Брэндону пришлось покинуть свое место и встать, оперевшись о королевский стол. Он взял с блюда его величества ломтик розовой лососины и, откусывая маленькие кусочки, чтобы не говорить с полным ртом, начал рассказывать королю забавную историю. Как всегда, предметом своих насмешек он выбрал испанца Карозу:
– Что‑то не видно вашего шута Уила, – произнес Чарльз. – Он лучше меня пересказал бы вам очередную житейскую мудрость, которую недавно поведал нам дон Кароза.
– И в чем заключается сия мудрость? – полюбопытствовал Генрих.
– Испанец заметил, что, если стоять на Лондонском мосту, бросать камни в воду и не видеть при этом кругов… значит, наступила зима.
Король расхохотался. Зима в этом году и в самом деле была такой холодной, что даже Темза замерзла.
– Он мудрец, наш испанец! – заметил Генрих.
Король смеялся, остальные вторили ему. Даже те, кого насмешки над послом короля Фердинанда не очень радовали. Катерина тоже рассмеялась.
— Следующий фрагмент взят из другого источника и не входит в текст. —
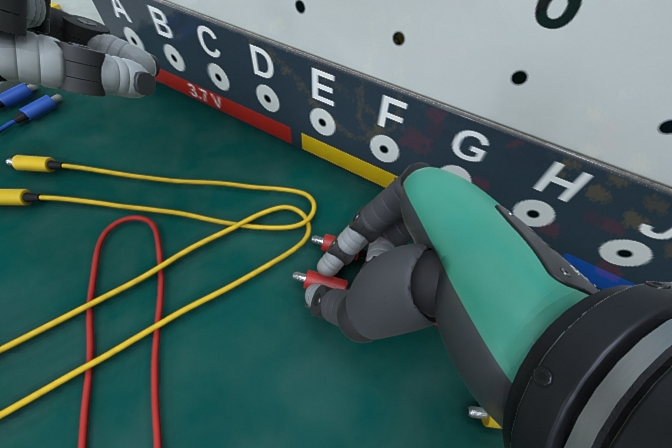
Она умела оценить шутку, к тому же понимала, что заступиться сейчас за посланника своего отца значило навлечь на себя немилость супруга.
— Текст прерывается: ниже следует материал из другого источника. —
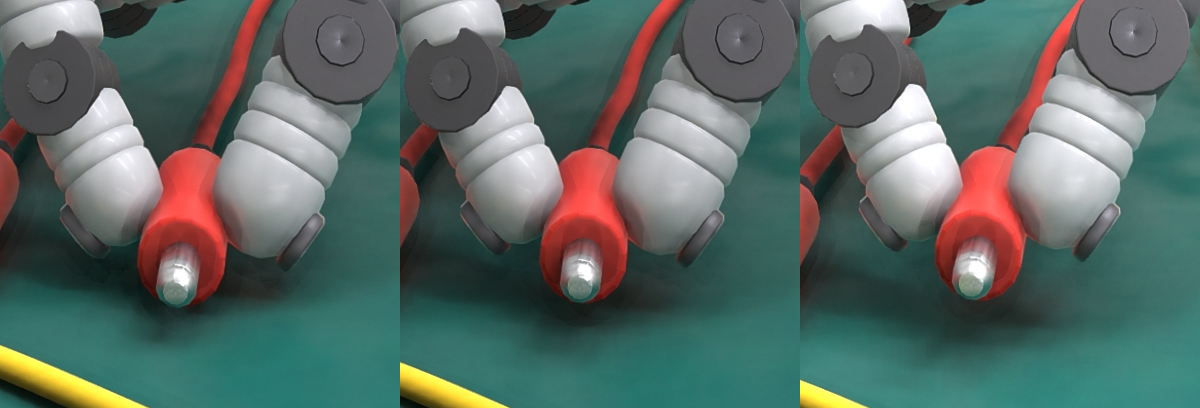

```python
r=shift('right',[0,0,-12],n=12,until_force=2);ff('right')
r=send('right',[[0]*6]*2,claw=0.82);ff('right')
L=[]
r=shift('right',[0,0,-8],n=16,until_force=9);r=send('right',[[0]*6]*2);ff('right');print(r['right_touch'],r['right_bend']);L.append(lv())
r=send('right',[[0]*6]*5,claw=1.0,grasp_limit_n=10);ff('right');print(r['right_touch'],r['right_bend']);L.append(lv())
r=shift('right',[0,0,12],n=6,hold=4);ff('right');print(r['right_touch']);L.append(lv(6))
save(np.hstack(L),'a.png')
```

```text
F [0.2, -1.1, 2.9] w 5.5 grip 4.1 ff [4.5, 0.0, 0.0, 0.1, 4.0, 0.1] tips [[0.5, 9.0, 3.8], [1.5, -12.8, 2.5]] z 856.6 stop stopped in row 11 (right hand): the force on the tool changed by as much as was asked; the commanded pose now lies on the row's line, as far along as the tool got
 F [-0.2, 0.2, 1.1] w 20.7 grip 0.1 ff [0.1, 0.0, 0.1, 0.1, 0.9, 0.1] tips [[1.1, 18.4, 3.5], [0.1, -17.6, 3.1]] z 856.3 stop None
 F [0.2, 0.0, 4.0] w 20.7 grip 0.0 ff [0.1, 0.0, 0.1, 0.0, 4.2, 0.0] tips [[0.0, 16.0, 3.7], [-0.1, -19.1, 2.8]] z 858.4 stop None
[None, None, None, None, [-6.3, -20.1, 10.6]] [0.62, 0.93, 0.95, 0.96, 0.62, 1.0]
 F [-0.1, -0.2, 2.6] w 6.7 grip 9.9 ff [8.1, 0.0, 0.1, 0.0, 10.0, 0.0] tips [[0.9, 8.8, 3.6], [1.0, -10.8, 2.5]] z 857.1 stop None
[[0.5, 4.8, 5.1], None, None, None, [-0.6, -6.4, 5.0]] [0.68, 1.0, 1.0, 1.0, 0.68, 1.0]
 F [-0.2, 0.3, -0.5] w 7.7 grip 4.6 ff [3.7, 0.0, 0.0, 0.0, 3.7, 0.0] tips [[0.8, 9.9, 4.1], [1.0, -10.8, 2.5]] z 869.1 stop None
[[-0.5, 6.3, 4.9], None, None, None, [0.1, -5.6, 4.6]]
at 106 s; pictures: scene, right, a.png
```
И все же Брэндон видел, что ей несладко, и не мог не восхищаться ее самообладанием: Катерине приходилось сносить издевательства над послом отца и терпеть общество врага Испании, поскольку Генрих посадил подле себя французского герцога де Лонгвиля.
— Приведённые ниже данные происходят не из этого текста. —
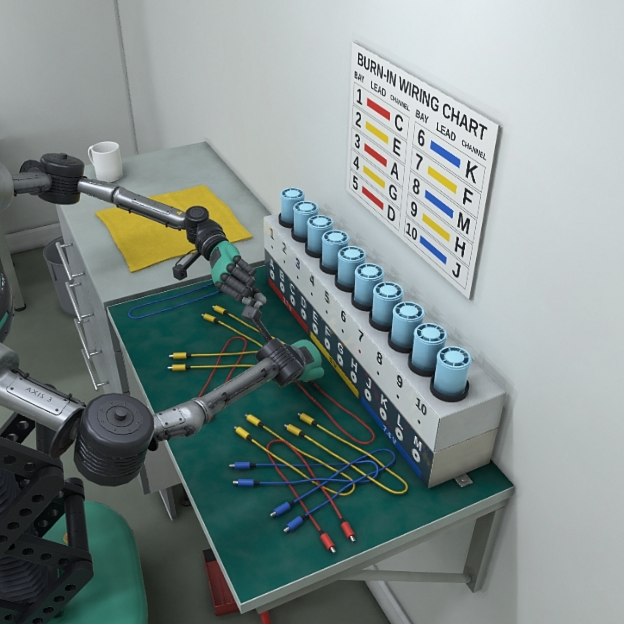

Подали вторую смену блюд. У короля был отменный аппетит, он ел и пил невероятно много, но благодаря физическим упражнениям был мускулистым, без избытка жира. И все же он выглядел старше своих двадцати трех лет. Это его не портило – наоборот, делало более значительным, несмотря на некоторые ребяческие выходки. К тому же королева была старше его на шесть лет. Но он любил ее и даже стремился выглядеть более солидным, чтобы быть под стать ей.
Сейчас, откинувшись в кресле, Генрих откровенно красовался; ему хотелось поиграть в величие. Он беседовал с Вулси о сохранности лесов, Вулси поддакивал и предлагал посадить новые. Потом они заговорили об артиллерии, кораблях, и Генрих как бы между прочим решил государственный вопрос о создании гильдии лоцманов для безопасности мореплавания. О своих кораблях и пушках Генрих говорил с мальчишеской гордостью. Но так как разговор был неофициальным, он с такой же легкостью стал рассуждать о необходимости украсить двор образованными людьми, видными учеными.
– Лорд Маунтжой, это правда, что великий Эразм Роттердамский хочет покинуть Англию? Нас это огорчает.
– Об этом лучше спросите Томаса Мора, в доме которого остановился ученый.
– Ах, наш милый Томас Мор, – улыбнулся Генрих, отбрасывая салфетку и поднимаясь. Все тотчас встали, поняв, что это сигнал к окончанию трапезы.